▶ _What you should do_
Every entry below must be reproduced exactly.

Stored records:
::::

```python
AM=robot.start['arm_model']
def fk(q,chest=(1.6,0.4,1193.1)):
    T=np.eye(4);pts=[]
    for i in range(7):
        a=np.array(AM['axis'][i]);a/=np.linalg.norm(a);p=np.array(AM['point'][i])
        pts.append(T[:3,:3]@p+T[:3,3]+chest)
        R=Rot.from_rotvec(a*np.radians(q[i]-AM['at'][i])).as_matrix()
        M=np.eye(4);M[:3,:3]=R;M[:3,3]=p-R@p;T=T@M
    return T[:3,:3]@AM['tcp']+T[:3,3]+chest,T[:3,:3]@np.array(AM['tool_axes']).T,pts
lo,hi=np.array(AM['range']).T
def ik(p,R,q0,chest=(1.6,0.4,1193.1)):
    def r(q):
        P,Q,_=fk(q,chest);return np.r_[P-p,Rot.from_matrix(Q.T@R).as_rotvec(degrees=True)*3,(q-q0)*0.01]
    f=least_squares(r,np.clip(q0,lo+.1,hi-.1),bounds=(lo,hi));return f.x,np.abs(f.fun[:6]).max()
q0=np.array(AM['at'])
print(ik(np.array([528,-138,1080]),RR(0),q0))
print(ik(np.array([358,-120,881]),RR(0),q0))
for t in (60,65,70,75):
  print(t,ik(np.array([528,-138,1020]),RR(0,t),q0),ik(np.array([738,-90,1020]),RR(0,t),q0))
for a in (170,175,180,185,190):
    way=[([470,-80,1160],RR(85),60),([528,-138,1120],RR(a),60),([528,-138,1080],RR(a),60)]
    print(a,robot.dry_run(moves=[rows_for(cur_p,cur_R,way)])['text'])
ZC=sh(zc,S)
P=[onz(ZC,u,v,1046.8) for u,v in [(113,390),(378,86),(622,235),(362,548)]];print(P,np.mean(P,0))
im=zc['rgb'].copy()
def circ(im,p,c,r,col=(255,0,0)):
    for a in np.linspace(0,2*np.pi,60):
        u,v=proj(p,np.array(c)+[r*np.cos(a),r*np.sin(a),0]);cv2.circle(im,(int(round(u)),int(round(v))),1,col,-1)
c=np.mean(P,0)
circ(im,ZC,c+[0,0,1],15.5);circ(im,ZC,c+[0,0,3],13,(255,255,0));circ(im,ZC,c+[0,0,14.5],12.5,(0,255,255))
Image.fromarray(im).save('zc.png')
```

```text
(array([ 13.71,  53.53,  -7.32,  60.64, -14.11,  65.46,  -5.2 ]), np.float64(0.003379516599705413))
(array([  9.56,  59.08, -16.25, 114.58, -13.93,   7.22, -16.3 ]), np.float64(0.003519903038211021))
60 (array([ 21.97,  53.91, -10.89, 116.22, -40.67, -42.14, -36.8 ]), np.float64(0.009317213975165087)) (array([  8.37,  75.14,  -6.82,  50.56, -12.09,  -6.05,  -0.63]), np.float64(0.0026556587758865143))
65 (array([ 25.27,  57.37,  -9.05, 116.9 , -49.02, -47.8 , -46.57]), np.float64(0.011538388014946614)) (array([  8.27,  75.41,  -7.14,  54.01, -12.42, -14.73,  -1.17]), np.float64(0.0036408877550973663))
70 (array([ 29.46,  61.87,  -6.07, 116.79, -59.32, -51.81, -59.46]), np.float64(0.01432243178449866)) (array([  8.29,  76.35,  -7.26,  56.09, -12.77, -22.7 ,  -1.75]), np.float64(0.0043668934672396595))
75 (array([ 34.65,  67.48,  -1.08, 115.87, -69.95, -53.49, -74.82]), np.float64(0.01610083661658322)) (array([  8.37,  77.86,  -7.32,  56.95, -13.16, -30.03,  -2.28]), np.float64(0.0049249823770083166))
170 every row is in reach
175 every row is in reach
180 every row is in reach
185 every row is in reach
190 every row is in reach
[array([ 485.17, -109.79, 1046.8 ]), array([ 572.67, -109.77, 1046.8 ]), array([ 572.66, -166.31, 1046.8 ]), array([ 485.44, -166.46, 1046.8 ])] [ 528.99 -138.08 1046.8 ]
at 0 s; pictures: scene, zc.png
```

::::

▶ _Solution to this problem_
```python
AM=robot.start['arm_model']
def fk(q,chest=(1.6,0.4,1193.1)):
    T=np.eye(4);pts=[]
    for i in range(7):
        a=np.array(AM['axis'][i]);a/=np.linalg.norm(a);p=np.array(AM['point'][i])
        pts.append(T[:3,:3]@p+T[:3,3]+chest)
        R=Rot.from_rotvec(a*np.radians(q[i]-AM['at'][i])).as_matrix()
        M=np.eye(4);M[:3,:3]=R;M[:3,3]=p-R@p;T=T@M
    return T[:3,:3]@AM['tcp']+T[:3,3]+chest,T[:3,:3]@np.array(AM['tool_axes']).T,pts
lo,hi=np.array(AM['range']).T
def ik(p,R,q0,chest=(1.6,0.4,1193.1)):
    def r(q):
        P,Q,_=fk(q,chest);return np.r_[P-p,Rot.from_matrix(Q.T@R).as_rotvec(degrees=True)*3,(q-q0)*0.01]
    f=least_squares(r,np.clip(q0,lo+.1,hi-.1),bounds=(lo,hi));return f.x,np.abs(f.fun[:6]).max()
q0=np.array(AM['at'])
print(ik(np.array([528,-138,1080]),RR(0),q0))
print(ik(np.array([358,-120,881]),RR(0),q0))
for t in (60,65,70,75):
  print(t,ik(np.array([528,-138,1020]),RR(0,t),q0),ik(np.array([738,-90,1020]),RR(0,t),q0))
for a in (170,175,180,185,190):
    way=[([470,-80,1160],RR(85),60),([528,-138,1120],RR(a),60),([528,-138,1080],RR(a),60)]
    print(a,robot.dry_run(moves=[rows_for(cur_p,cur_R,way)])['text'])
ZC=sh(zc,S)
P=[onz(ZC,u,v,1046.8) for u,v in [(113,390),(378,86),(622,235),(362,548)]];print(P,np.mean(P,0))
im=zc['rgb'].copy()
def circ(im,p,c,r,col=(255,0,0)):
    for a in np.linspace(0,2*np.pi,60):
        u,v=proj(p,np.array(c)+[r*np.cos(a),r*np.sin(a),0]);cv2.circle(im,(int(round(u)),int(round(v))),1,col,-1)
c=np.mean(P,0)
circ(im,ZC,c+[0,0,1],15.5);circ(im,ZC,c+[0,0,3],13,(255,255,0));circ(im,ZC,c+[0,0,14.5],12.5,(0,255,255))
Image.fromarray(im).save('zc.png')
```

```text
(array([ 13.71,  53.53,  -7.32,  60.64, -14.11,  65.46,  -5.2 ]), np.float64(0.003379516599705413))
(array([  9.56,  59.08, -16.25, 114.58, -13.93,   7.22, -16.3 ]), np.float64(0.003519903038211021))
60 (array([ 21.97,  53.91, -10.89, 116.22, -40.67, -42.14, -36.8 ]), np.float64(0.009317213975165087)) (array([  8.37,  75.14,  -6.82,  50.56, -12.09,  -6.05,  -0.63]), np.float64(0.0026556587758865143))
65 (array([ 25.27,  57.37,  -9.05, 116.9 , -49.02, -47.8 , -46.57]), np.float64(0.011538388014946614)) (array([  8.27,  75.41,  -7.14,  54.01, -12.42, -14.73,  -1.17]), np.float64(0.0036408877550973663))
70 (array([ 29.46,  61.87,  -6.07, 116.79, -59.32, -51.81, -59.46]), np.float64(0.01432243178449866)) (array([  8.29,  76.35,  -7.26,  56.09, -12.77, -22.7 ,  -1.75]), np.float64(0.0043668934672396595))
75 (array([ 34.65,  67.48,  -1.08, 115.87, -69.95, -53.49, -74.82]), np.float64(0.01610083661658322)) (array([  8.37,  77.86,  -7.32,  56.95, -13.16, -30.03,  -2.28]), np.float64(0.0049249823770083166))
170 every row is in reach
175 every row is in reach
180 every row is in reach
185 every row is in reach
190 every row is in reach
[array([ 485.17, -109.79, 1046.8 ]), array([ 572.67, -109.77, 1046.8 ]), array([ 572.66, -166.31, 1046.8 ]), array([ 485.44, -166.46, 1046.8 ])] [ 528.99 -138.08 1046.8 ]
at 0 s; pictures: scene, zc.png
```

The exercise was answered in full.